Tyson Foods said Wednesday (Dec. 16) an independent investigation into the wagering allegations at its pork plant in Waterloo, Iowa, has led to the firing of seven management employees who were placed on suspension last month.
Tyson Foods suspended top plant leadership without pay after allegations they made light of the COVID-19 pandemic by operating a betting pool for supervisors and managers to wager how many plant employees would test positive.
“We value our people and expect everyone on the team, especially our leaders, to operate with integrity and care in everything we do,” said Tyson Foods President & CEO Dean Banks. “The behaviors exhibited by these individuals do not represent the Tyson core values, which is why we took immediate and appropriate action to get to the truth. Now that the investigation has concluded, we are taking action based on the findings.”
Banks said upon learning of the allegations, he and others immediately traveled to Waterloo in November and again Wednesday to meet with plant employees and community leaders to reinforce Tyson’s commitment to them. He said Tyson is opening more communication channels to hear from employees and creating a working group of local community leaders to strengthen collaboration all while reinforcing the importance of Tyson’s published core values and employee mission.
“The commitment and passion that our team members exhibit every day is core to who we are at Tyson. We were very upset to learn of the behaviors found in the allegations, as we expect our leaders to treat all team members with the highest levels of respect and integrity,” said Banks. “That’s why we have asked former Attorney General Eric Holder and his team to partner with Tyson to help us as we continue to look for ways to enhance a trusting and respectful workplace.”
Tyson was also hit with another lawsuit in Iowa from the family of Michale Everhard, an employee who died in June after contracting COVID-19. This is the fifth lawsuit against Tyson in recent months relating to COVID-19 deaths among its workforce in Iowa. The Everhard suit accuses Tyson Foods of failing to maintain social distancing between employees and inadequately training workers and cleaning work areas in response to the spread of COVID-19 in the Storm Lake, Iowa fresh meats plant.
Tyson Foods released the following statement regarding this latest suit: “We’re saddened by the loss of any Tyson team member and sympathize with their families. Our top priority is the health and safety of our workers and we’ve implemented a host of protective measures at our facilities that meet or exceed CDC and OSHA guidance for preventing COVID-19.”

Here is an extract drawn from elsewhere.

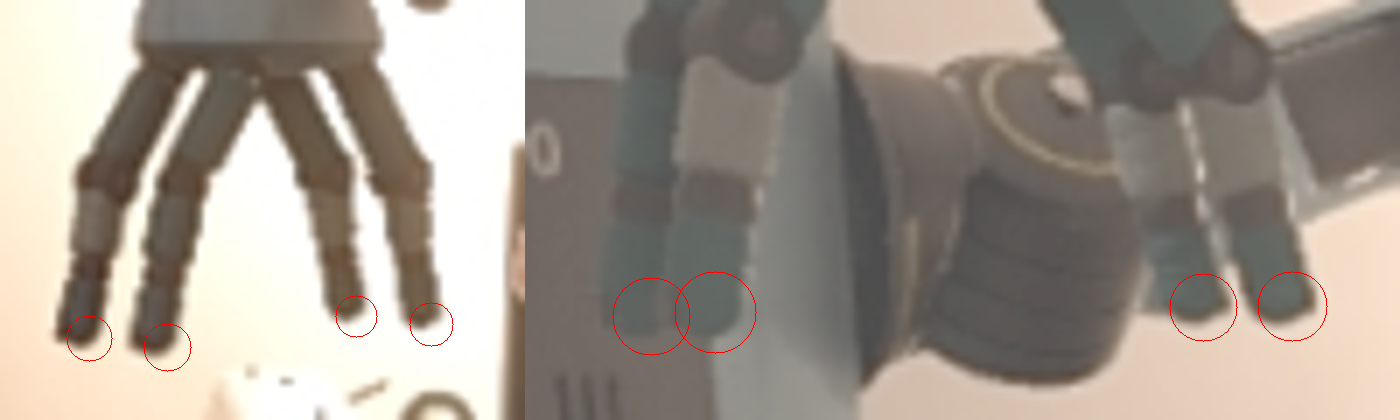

The United Food and Commercial Workers International Union issued the following statement on Nov. 23 about the Tyson workplace allegations.

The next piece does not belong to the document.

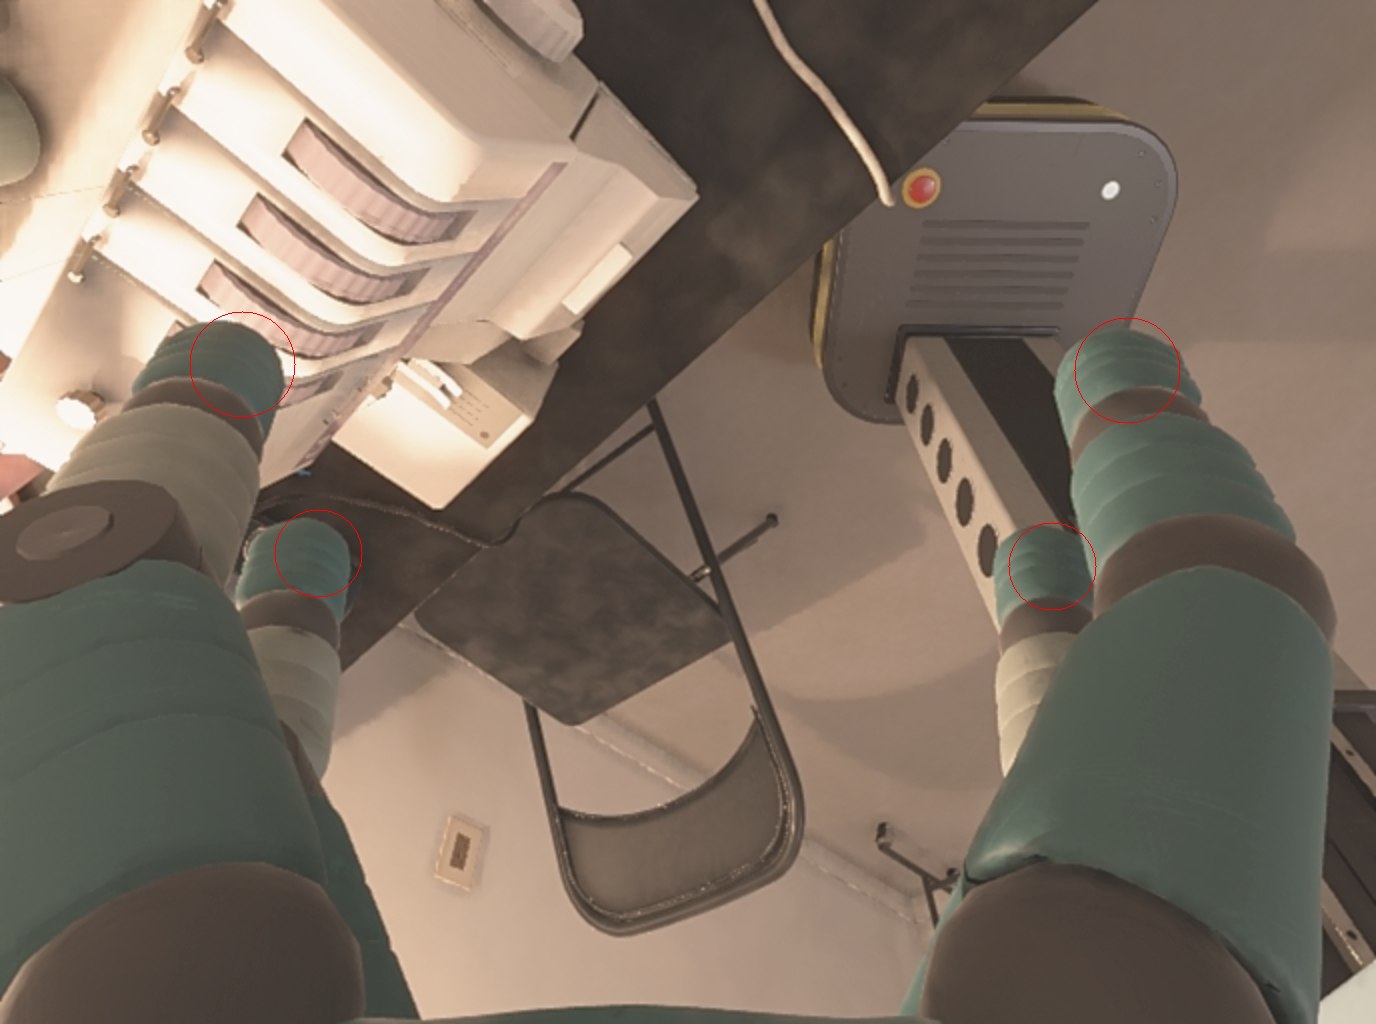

“America’s meatpacking workers are dying on the frontlines of this pandemic, putting themselves in harm’s way to ensure our families can put food on the table this Thanksgiving. This shocking report of supervisors allegedly taking bets on how many workers would get infected, pressuring sick workers to stay on the job, and failing to enforce basic safety standards, should outrage every American.
“These stunning safety failures make clear that the Trump Administration and Iowa Governor Kim Reynolds care more about industry profits than protecting America’s frontline workers. Protecting our country’s meatpacking workers is essential to keeping our food supply secure. We are continuing to call on elected leaders to implement an enforceable national safety standard, increased access to PPE and COVID-19 testing, and rigorous proactive inspections.
“Without immediate action, deadly outbreaks like this will quickly spread across the Midwest and cause COVID-19 cases to spike even higher. Our country’s meatpacking workers, and the millions of American they serve, deserve and expect better from those sworn to protect us.”